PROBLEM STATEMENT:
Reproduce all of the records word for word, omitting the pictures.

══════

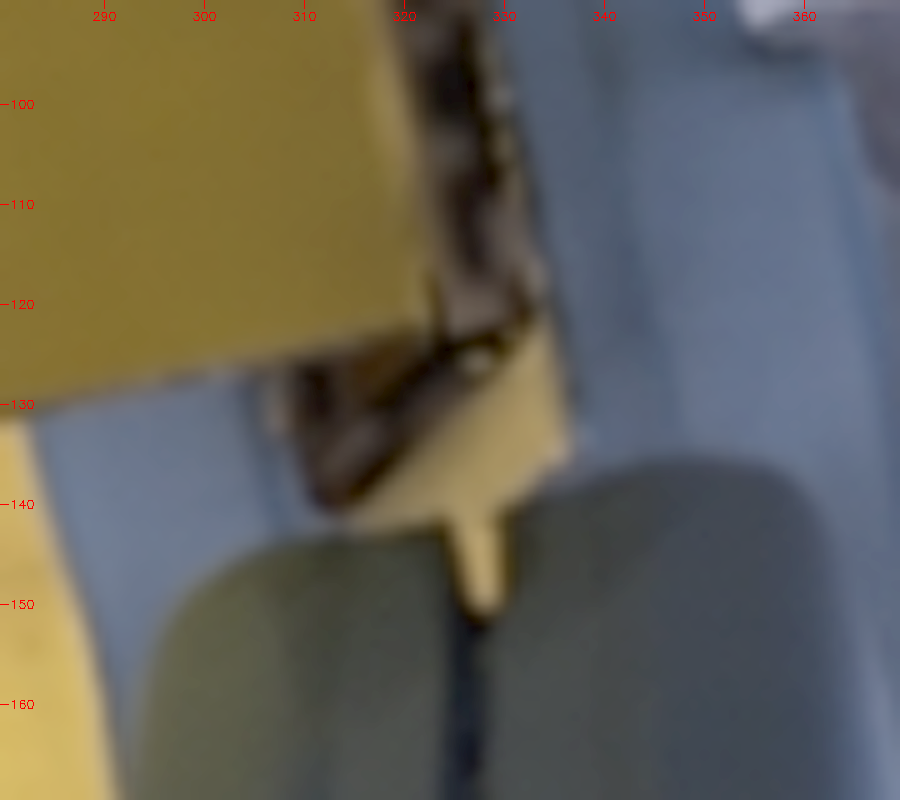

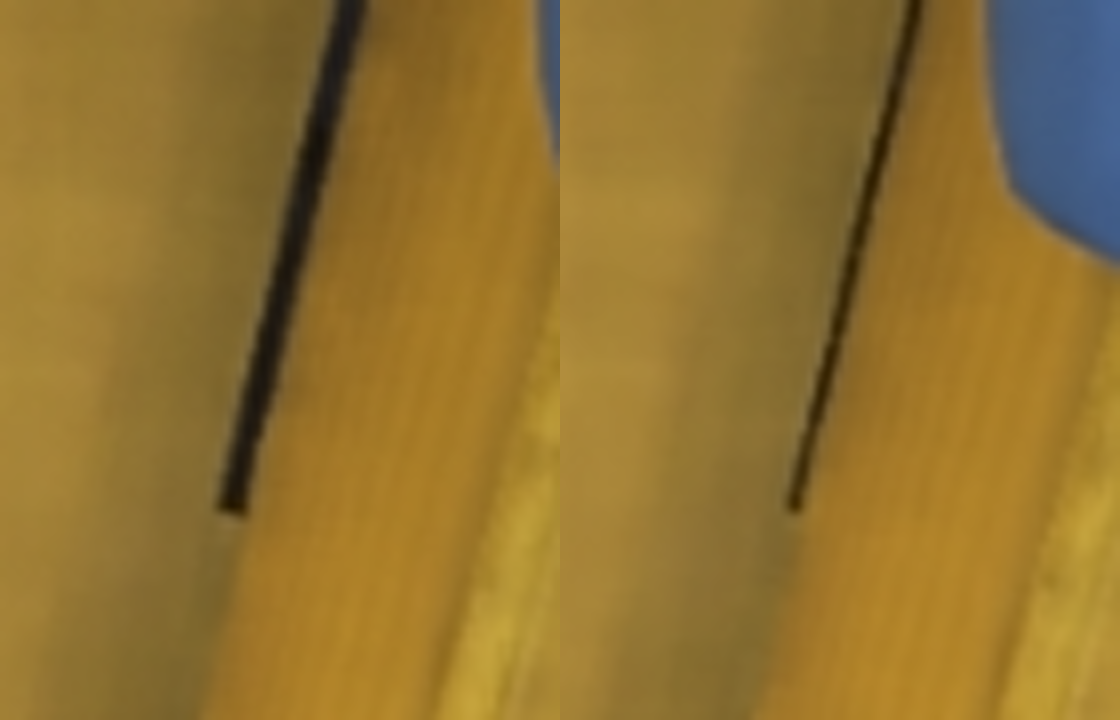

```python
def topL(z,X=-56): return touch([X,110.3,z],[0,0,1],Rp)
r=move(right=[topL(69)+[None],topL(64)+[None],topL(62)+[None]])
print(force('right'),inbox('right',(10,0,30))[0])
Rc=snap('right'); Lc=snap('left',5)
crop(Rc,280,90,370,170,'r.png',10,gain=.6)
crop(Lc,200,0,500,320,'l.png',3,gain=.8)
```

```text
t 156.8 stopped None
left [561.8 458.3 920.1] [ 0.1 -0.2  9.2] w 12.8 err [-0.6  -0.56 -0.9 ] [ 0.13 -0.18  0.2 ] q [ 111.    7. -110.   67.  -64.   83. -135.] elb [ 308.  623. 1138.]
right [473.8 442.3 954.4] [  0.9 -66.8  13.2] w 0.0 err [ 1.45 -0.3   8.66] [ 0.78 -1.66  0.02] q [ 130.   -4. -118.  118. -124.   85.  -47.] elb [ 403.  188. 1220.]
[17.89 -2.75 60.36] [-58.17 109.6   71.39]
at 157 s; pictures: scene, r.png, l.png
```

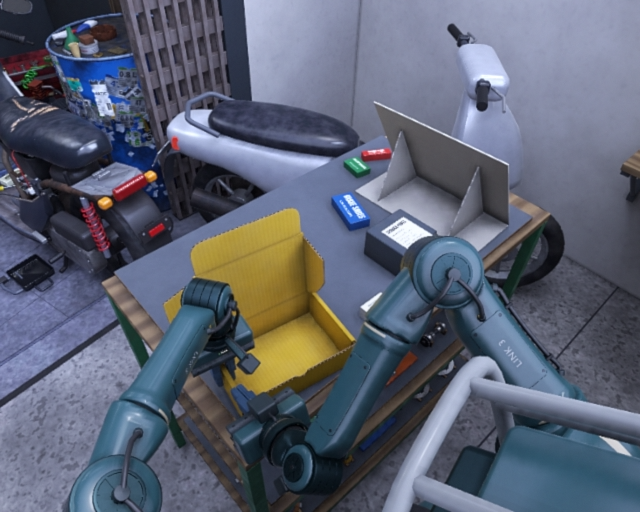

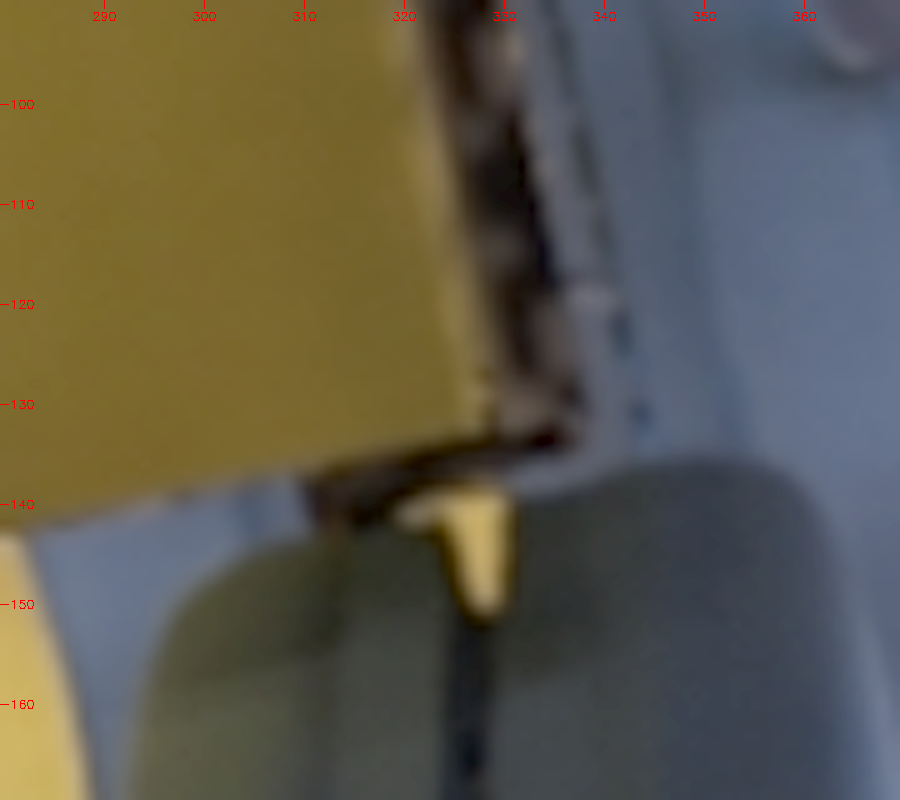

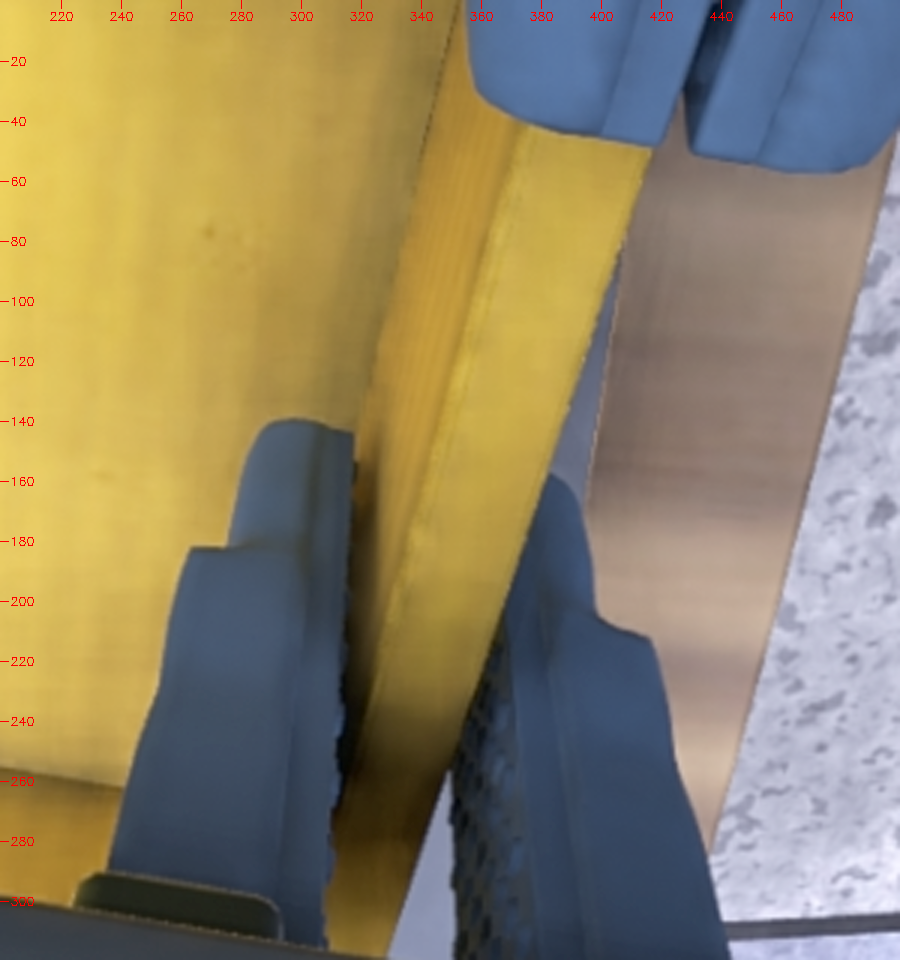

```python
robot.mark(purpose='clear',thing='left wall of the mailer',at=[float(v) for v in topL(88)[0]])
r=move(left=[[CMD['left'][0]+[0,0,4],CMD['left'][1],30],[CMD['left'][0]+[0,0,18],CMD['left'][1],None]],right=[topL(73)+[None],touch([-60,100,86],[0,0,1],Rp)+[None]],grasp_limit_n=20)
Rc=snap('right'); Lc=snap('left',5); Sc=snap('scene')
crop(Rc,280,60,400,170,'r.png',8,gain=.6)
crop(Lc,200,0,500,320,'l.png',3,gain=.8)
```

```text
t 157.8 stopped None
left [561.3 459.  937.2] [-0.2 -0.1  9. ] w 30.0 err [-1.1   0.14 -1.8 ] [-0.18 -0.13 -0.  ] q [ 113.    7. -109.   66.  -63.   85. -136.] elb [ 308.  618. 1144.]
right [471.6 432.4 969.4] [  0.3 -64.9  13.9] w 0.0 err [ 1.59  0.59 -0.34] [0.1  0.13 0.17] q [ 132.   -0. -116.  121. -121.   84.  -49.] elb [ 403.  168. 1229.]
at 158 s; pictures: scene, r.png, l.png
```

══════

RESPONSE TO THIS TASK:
```python
def topL(z,X=-56): return touch([X,110.3,z],[0,0,1],Rp)
r=move(right=[topL(69)+[None],topL(64)+[None],topL(62)+[None]])
print(force('right'),inbox('right',(10,0,30))[0])
Rc=snap('right'); Lc=snap('left',5)
crop(Rc,280,90,370,170,'r.png',10,gain=.6)
crop(Lc,200,0,500,320,'l.png',3,gain=.8)
```

```text
t 156.8 stopped None
left [561.8 458.3 920.1] [ 0.1 -0.2  9.2] w 12.8 err [-0.6  -0.56 -0.9 ] [ 0.13 -0.18  0.2 ] q [ 111.    7. -110.   67.  -64.   83. -135.] elb [ 308.  623. 1138.]
right [473.8 442.3 954.4] [  0.9 -66.8  13.2] w 0.0 err [ 1.45 -0.3   8.66] [ 0.78 -1.66  0.02] q [ 130.   -4. -118.  118. -124.   85.  -47.] elb [ 403.  188. 1220.]
[17.89 -2.75 60.36] [-58.17 109.6   71.39]
at 157 s; pictures: scene, r.png, l.png
```




```python
robot.mark(purpose='clear',thing='left wall of the mailer',at=[float(v) for v in topL(88)[0]])
r=move(left=[[CMD['left'][0]+[0,0,4],CMD['left'][1],30],[CMD['left'][0]+[0,0,18],CMD['left'][1],None]],right=[topL(73)+[None],touch([-60,100,86],[0,0,1],Rp)+[None]],grasp_limit_n=20)
Rc=snap('right'); Lc=snap('left',5); Sc=snap('scene')
crop(Rc,280,60,400,170,'r.png',8,gain=.6)
crop(Lc,200,0,500,320,'l.png',3,gain=.8)
```

```text
t 157.8 stopped None
left [561.3 459.  937.2] [-0.2 -0.1  9. ] w 30.0 err [-1.1   0.14 -1.8 ] [-0.18 -0.13 -0.  ] q [ 113.    7. -109.   66.  -63.   85. -136.] elb [ 308.  618. 1144.]
right [471.6 432.4 969.4] [  0.3 -64.9  13.9] w 0.0 err [ 1.59  0.59 -0.34] [0.1  0.13 0.17] q [ 132.   -0. -116.  121. -121.   84.  -49.] elb [ 403.  168. 1229.]
at 158 s; pictures: scene, r.png, l.png
```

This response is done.